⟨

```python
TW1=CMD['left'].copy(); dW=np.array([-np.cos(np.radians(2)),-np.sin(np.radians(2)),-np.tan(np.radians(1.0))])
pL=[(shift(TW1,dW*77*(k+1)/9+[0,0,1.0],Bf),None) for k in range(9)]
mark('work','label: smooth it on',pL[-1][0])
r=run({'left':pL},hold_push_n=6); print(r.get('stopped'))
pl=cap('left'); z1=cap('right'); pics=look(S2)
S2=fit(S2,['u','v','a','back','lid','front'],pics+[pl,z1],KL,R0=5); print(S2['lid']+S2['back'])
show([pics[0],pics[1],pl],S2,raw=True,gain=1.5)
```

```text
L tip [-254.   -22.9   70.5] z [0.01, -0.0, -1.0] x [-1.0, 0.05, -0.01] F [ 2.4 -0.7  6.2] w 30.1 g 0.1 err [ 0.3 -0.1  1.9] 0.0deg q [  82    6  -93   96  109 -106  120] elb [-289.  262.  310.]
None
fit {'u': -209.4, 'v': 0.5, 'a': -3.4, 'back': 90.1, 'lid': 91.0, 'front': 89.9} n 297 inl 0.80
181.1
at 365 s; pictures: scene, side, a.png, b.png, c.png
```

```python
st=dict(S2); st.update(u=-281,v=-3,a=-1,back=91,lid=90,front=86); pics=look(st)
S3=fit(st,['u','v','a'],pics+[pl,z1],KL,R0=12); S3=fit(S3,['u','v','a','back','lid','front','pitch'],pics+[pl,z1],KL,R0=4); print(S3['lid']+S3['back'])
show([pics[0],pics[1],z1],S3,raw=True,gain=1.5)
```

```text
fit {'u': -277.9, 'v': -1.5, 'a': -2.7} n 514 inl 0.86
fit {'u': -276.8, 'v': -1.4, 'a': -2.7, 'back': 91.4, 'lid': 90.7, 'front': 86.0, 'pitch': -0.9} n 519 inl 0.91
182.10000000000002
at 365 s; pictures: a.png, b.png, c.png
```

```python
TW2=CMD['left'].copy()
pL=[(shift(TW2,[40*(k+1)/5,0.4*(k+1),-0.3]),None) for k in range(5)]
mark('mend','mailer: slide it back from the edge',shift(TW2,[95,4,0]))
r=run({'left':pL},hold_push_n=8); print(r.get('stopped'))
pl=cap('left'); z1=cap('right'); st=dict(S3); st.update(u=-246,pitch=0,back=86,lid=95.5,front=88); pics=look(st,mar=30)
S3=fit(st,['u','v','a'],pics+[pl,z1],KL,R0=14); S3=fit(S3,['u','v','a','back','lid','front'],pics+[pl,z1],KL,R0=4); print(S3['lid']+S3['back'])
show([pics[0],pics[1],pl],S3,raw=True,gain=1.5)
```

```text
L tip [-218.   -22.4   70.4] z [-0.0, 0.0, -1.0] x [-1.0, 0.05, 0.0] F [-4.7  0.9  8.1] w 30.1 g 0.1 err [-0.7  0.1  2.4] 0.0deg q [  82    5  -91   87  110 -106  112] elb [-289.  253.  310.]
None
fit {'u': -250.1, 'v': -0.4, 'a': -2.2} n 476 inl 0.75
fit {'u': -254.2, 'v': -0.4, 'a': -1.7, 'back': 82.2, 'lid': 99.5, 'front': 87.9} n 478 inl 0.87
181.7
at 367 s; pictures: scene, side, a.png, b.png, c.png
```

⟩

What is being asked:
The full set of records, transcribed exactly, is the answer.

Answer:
```python
TW1=CMD['left'].copy(); dW=np.array([-np.cos(np.radians(2)),-np.sin(np.radians(2)),-np.tan(np.radians(1.0))])
pL=[(shift(TW1,dW*77*(k+1)/9+[0,0,1.0],Bf),None) for k in range(9)]
mark('work','label: smooth it on',pL[-1][0])
r=run({'left':pL},hold_push_n=6); print(r.get('stopped'))
pl=cap('left'); z1=cap('right'); pics=look(S2)
S2=fit(S2,['u','v','a','back','lid','front'],pics+[pl,z1],KL,R0=5); print(S2['lid']+S2['back'])
show([pics[0],pics[1],pl],S2,raw=True,gain=1.5)
```

```text
L tip [-254.   -22.9   70.5] z [0.01, -0.0, -1.0] x [-1.0, 0.05, -0.01] F [ 2.4 -0.7  6.2] w 30.1 g 0.1 err [ 0.3 -0.1  1.9] 0.0deg q [  82    6  -93   96  109 -106  120] elb [-289.  262.  310.]
None
fit {'u': -209.4, 'v': 0.5, 'a': -3.4, 'back': 90.1, 'lid': 91.0, 'front': 89.9} n 297 inl 0.80
181.1
at 365 s; pictures: scene, side, a.png, b.png, c.png
```

```python
st=dict(S2); st.update(u=-281,v=-3,a=-1,back=91,lid=90,front=86); pics=look(st)
S3=fit(st,['u','v','a'],pics+[pl,z1],KL,R0=12); S3=fit(S3,['u','v','a','back','lid','front','pitch'],pics+[pl,z1],KL,R0=4); print(S3['lid']+S3['back'])
show([pics[0],pics[1],z1],S3,raw=True,gain=1.5)
```

```text
fit {'u': -277.9, 'v': -1.5, 'a': -2.7} n 514 inl 0.86
fit {'u': -276.8, 'v': -1.4, 'a': -2.7, 'back': 91.4, 'lid': 90.7, 'front': 86.0, 'pitch': -0.9} n 519 inl 0.91
182.10000000000002
at 365 s; pictures: a.png, b.png, c.png
```

```python
TW2=CMD['left'].copy()
pL=[(shift(TW2,[40*(k+1)/5,0.4*(k+1),-0.3]),None) for k in range(5)]
mark('mend','mailer: slide it back from the edge',shift(TW2,[95,4,0]))
r=run({'left':pL},hold_push_n=8); print(r.get('stopped'))
pl=cap('left'); z1=cap('right'); st=dict(S3); st.update(u=-246,pitch=0,back=86,lid=95.5,front=88); pics=look(st,mar=30)
S3=fit(st,['u','v','a'],pics+[pl,z1],KL,R0=14); S3=fit(S3,['u','v','a','back','lid','front'],pics+[pl,z1],KL,R0=4); print(S3['lid']+S3['back'])
show([pics[0],pics[1],pl],S3,raw=True,gain=1.5)
```

```text
L tip [-218.   -22.4   70.4] z [-0.0, 0.0, -1.0] x [-1.0, 0.05, 0.0] F [-4.7  0.9  8.1] w 30.1 g 0.1 err [-0.7  0.1  2.4] 0.0deg q [  82    5  -91   87  110 -106  112] elb [-289.  253.  310.]
None
fit {'u': -250.1, 'v': -0.4, 'a': -2.2} n 476 inl 0.75
fit {'u': -254.2, 'v': -0.4, 'a': -1.7, 'back': 82.2, 'lid': 99.5, 'front': 87.9} n 478 inl 0.87
181.7
at 367 s; pictures: scene, side, a.png, b.png, c.png
```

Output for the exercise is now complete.